Sur la question du logement, l'orateur considère que «la situation n'est pas satisfaisante» en évoquant «des immeubles parfois vétustes, pas entretenus, beaucoup de dégradations». Il cite le cas d'un immeuble où «des habitants se sont organisés pour stopper un trafic de drogue» en s'installant dans le hall «pour jouer au tarot toute la nuit» pendant trois mois.

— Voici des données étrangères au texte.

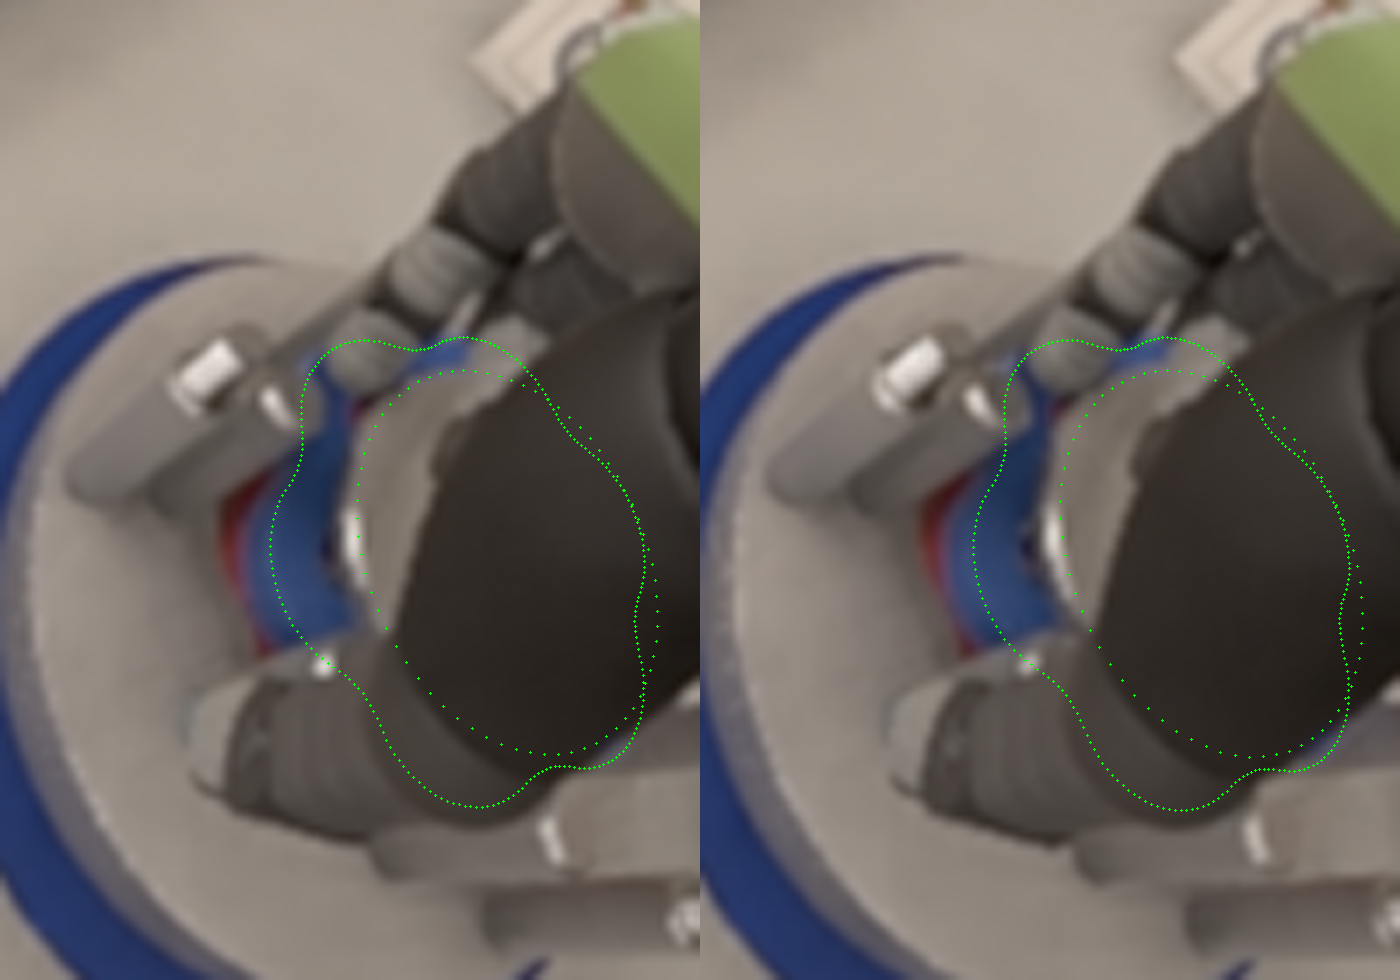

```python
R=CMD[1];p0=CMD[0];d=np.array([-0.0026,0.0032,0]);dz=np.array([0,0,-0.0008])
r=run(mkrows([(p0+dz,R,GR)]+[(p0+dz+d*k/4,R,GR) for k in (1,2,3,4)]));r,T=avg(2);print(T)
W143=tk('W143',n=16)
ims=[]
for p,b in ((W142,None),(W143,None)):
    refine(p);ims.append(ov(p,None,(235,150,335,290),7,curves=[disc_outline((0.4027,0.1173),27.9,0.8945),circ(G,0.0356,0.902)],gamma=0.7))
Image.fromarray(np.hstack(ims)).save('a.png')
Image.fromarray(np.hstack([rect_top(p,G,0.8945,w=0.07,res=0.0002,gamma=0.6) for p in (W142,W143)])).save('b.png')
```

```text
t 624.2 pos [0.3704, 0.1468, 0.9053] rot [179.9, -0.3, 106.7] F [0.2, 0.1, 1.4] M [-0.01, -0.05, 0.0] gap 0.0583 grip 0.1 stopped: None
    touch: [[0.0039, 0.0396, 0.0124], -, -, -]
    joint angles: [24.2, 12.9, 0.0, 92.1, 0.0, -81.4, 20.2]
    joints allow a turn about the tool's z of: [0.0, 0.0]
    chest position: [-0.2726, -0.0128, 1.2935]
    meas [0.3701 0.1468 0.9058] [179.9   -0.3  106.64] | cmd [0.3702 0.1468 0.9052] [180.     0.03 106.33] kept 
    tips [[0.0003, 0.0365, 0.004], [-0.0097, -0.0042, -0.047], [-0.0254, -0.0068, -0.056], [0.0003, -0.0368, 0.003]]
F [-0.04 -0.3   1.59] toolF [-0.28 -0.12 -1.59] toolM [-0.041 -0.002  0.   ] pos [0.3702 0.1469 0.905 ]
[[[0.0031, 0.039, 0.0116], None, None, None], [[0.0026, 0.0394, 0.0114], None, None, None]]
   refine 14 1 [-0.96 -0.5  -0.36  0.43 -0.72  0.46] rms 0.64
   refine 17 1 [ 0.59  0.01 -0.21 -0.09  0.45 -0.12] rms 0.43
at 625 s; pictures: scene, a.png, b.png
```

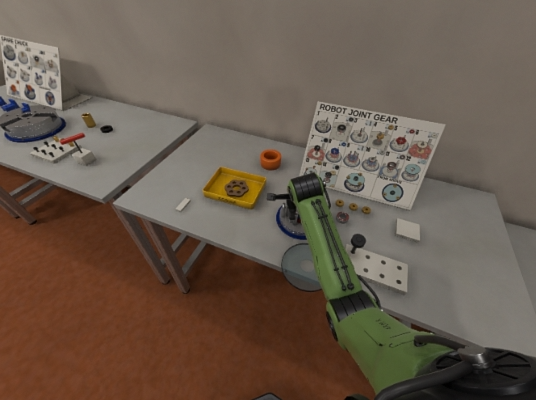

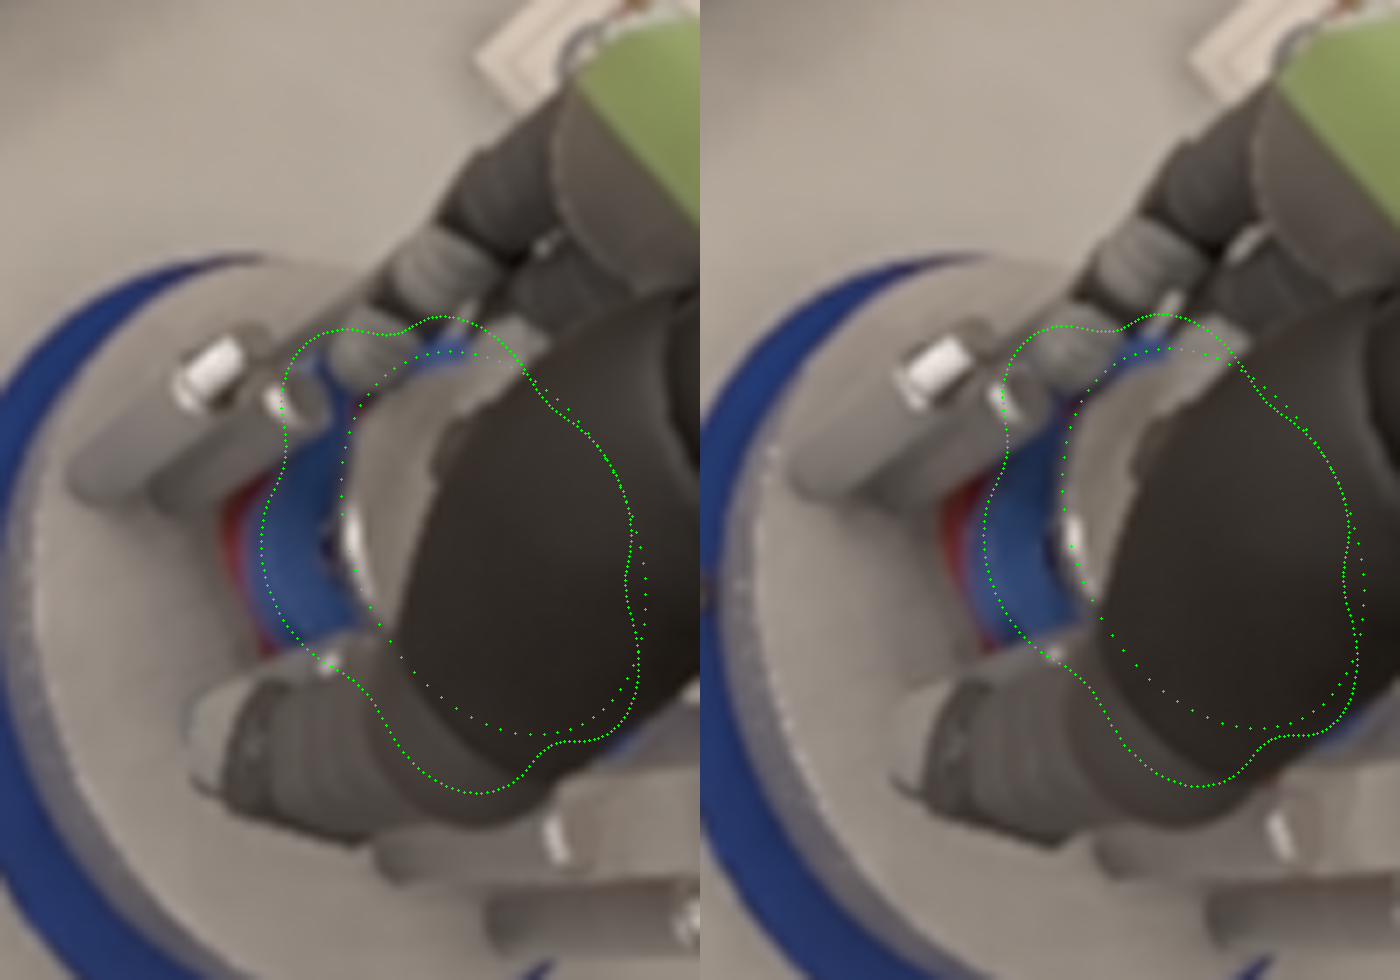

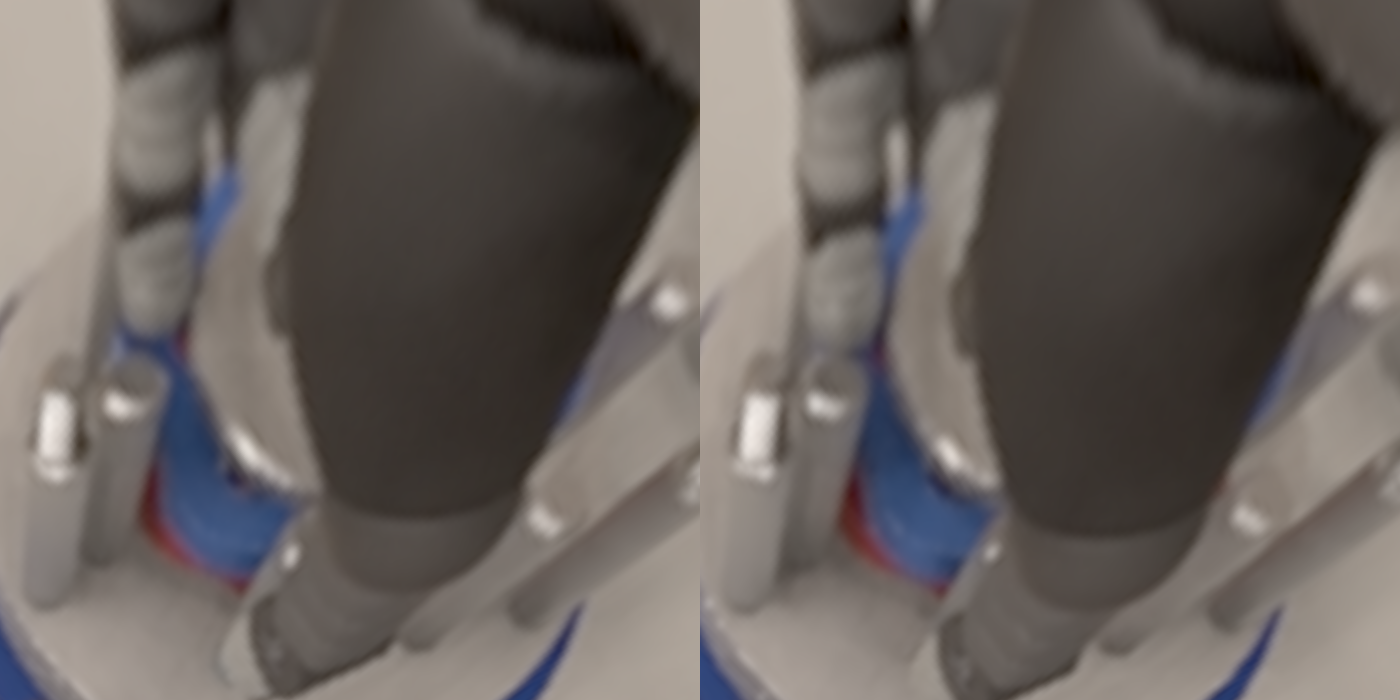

Il tient à rappeler que le parc des Grésilles a été créé par Robert Poujade. Un parc où, comme cela se fait à Rillieux-la-Pape (Rhône), des barbecues municipaux pourraient être mis à disposition pour éviter que quelques personnes au pied d'un immeuble ne dérangent tous les étages. «Il faut remettre de l'ordre dans le quartier et remettre de l'ordre dans les immeubles» avance-t-il en prenant exemple sur les «les gardiens d'immeuble assermentés» qui, à Paris, depuis 2018, «constatent les infractions et verbalisent».

«Afficher une politique de fermeté et de main tendue»


Mixant sécurité et social, Emmanuel Bichot annonce vouloir «afficher une politique de fermeté et de main tendue» et «afficher un conseil de famille pour passer un contrat» car «il faut que les parents prennent leur responsabilité, il faut le dialogue et la fermeté». Un contrat qui aurait quatre composantes : la mairie, les forces de l'ordre, la justice, les habitants. Prenant exemple sur les dispositif Voisins vigilants, il veut «associer les habitants à cet esprit de tranquillité» car «le lien social c'est de respecter tout le monde et que tout le monde respecte les règles communes».

Dans l'assistance, une habitante demande «un vrai magasin d'alimentation aux Grésilles» car l'actuel «va fermer, il va falloir qu'on aille à Leclerc». Un autre habitant essaie de rassurer cette dame en précisant que «ce sont des travaux d'agrandissement» durant quatre mois. Émerge le souhait d'une seconde enseigne «gérée par un comité de quartier», une proposition qu'Emmanuel Bichot note soigneusement dans son carnet.